Why I only compare quality
This is the honest core of the post: quality is the only axis on which this comparison is fair. With an MLX model I run, I measure exactly what it costs — peak RAM with mx.get_peak_memory(), decode tokens/sec from the tokenizer. Apple’s model gives me neither. It runs in a system process on the Neural Engine that my Python process doesn’t own, so I can’t see its memory the way I see an MLX model’s, and the SDK doesn’t expose a token count, so I can’t compute a real tokens/sec. I could print a number, but it wouldn’t mean the same thing as the MLX figures, and putting them in the same column would be the kind of false-equivalence this benchmark exists to avoid. So: quality head-to-head, measured identically; cost and speed, deliberately left out.
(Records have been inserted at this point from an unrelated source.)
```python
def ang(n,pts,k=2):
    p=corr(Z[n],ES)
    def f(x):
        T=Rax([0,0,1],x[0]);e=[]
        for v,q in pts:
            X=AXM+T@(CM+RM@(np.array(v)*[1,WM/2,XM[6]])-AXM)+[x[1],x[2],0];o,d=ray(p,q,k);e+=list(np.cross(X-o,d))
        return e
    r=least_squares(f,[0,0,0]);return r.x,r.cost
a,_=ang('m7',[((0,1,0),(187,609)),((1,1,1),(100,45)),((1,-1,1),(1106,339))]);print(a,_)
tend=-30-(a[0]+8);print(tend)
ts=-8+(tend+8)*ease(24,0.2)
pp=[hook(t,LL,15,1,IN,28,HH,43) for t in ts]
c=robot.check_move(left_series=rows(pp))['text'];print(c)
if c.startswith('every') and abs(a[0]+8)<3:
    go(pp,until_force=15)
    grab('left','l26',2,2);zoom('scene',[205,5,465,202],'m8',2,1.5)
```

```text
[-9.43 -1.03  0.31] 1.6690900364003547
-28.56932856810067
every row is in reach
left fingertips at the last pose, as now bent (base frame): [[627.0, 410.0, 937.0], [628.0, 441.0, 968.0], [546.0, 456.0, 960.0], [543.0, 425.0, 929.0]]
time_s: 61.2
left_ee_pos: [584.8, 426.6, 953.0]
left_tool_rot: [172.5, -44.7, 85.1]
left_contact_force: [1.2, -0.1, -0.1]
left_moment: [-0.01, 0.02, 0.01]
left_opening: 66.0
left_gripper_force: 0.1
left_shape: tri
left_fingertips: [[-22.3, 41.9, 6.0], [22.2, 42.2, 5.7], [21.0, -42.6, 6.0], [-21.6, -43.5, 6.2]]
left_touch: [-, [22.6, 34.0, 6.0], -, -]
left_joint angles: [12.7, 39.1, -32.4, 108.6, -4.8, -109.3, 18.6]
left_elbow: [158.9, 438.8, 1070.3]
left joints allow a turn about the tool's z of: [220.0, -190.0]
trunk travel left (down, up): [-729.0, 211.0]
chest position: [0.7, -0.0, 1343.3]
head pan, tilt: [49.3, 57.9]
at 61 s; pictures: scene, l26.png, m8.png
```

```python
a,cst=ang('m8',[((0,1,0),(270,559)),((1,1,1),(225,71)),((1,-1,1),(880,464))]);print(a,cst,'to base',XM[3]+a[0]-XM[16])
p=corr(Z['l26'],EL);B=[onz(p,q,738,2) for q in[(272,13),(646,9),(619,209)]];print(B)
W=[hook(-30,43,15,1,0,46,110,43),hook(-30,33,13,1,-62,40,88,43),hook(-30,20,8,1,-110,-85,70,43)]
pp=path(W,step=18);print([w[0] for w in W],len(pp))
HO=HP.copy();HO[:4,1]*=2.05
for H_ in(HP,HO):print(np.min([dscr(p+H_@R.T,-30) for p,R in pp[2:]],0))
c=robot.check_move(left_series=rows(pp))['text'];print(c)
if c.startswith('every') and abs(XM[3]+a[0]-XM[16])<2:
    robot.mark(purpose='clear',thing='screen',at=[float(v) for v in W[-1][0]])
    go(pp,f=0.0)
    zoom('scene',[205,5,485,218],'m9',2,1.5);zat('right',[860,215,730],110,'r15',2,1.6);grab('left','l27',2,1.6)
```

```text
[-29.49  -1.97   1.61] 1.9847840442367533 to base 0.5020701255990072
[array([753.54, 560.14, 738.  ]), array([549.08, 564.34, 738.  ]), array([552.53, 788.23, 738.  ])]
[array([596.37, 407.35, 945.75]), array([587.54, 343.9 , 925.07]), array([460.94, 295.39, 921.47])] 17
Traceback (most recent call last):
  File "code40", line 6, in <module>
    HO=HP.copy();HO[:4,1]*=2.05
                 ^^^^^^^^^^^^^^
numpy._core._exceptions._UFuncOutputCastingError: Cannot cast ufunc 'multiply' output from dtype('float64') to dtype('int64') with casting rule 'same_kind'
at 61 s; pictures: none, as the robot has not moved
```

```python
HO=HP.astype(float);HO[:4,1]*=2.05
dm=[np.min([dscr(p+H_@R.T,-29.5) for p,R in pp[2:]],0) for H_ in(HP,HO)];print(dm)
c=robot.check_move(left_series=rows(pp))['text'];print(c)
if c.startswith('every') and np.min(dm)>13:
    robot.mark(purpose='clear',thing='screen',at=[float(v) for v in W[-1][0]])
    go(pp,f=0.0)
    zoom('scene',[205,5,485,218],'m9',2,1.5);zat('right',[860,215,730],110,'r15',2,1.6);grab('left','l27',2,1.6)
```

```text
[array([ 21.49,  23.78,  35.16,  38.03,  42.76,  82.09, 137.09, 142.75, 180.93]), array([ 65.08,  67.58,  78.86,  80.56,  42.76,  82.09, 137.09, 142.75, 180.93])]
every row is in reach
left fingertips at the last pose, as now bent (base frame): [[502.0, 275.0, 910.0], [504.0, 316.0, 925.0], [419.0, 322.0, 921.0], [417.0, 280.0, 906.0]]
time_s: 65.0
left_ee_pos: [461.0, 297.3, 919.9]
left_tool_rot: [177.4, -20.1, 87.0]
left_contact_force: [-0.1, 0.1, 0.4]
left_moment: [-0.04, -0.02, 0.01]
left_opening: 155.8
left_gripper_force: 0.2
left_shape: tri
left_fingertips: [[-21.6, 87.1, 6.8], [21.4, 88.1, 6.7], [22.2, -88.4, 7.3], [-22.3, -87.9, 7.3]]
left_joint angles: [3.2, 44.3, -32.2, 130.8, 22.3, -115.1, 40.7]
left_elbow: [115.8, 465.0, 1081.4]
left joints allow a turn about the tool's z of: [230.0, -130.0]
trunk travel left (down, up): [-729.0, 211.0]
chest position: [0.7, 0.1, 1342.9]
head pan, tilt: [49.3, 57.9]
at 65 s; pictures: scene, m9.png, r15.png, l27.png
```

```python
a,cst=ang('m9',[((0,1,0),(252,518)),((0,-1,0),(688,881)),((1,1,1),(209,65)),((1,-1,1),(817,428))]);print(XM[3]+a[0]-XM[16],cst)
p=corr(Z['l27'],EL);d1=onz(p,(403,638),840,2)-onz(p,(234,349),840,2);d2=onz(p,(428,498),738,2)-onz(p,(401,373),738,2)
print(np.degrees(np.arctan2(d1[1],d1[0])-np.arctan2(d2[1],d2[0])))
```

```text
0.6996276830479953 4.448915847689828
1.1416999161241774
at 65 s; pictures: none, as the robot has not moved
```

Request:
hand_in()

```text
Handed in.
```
That opacity is itself the finding. The trade you make for “it’s already there and it’s private” is that it’s a black box — you can’t profile what it costs you the way you can with a model you run yourself.
The benchmark bug I found doing this
Apple’s model first scored 17/21, with fizzbuzz marked failed. The code was correct — but my checker required the printed output’s last line to end with "FizzBuzz", and a printed Python list ends with ']. It was scoring output format, not correctness. The fix bumped Apple to 18/21 — and, because every model here prints the list the same way, it bumped Qwen3-4B to 20/21 and Llama to 18/21 too. The ranking didn’t change; the floor moved up by one. It’s the fourth bug I’ve found in my own benchmark, and the lesson is the one that keeps repaying: spot-check the failures, not the passes — a surprising failure is as likely to be your harness as the model.
The upshot
The on-device model you didn’t know you had is competitive with an 8B you’d manage yourself. It won’t replace a Qwen3-4B you run deliberately — that’s still the quality-per-gigabyte champion — but for an app that wants private, zero-setup language smarts, “as good as a local Llama-3.1-8B, already installed” is a strong default. And this is the current on-device model — the new AFM 3 Core, and especially the 20B-sparse Core Advanced, are what I want to put through this suite once macOS 27 is something I’ll run on a primary machine.
(Caveats, stated plainly: this is a ~3B task-tuned model run at the SDK’s default settings, one pass. The harness records any guardrail refusal as a task error rather than a silent fail — though in this run all 21 tasks returned real answers, no refusals. The quality numbers are the robust claim; treat them as a snapshot, not a leaderboard.)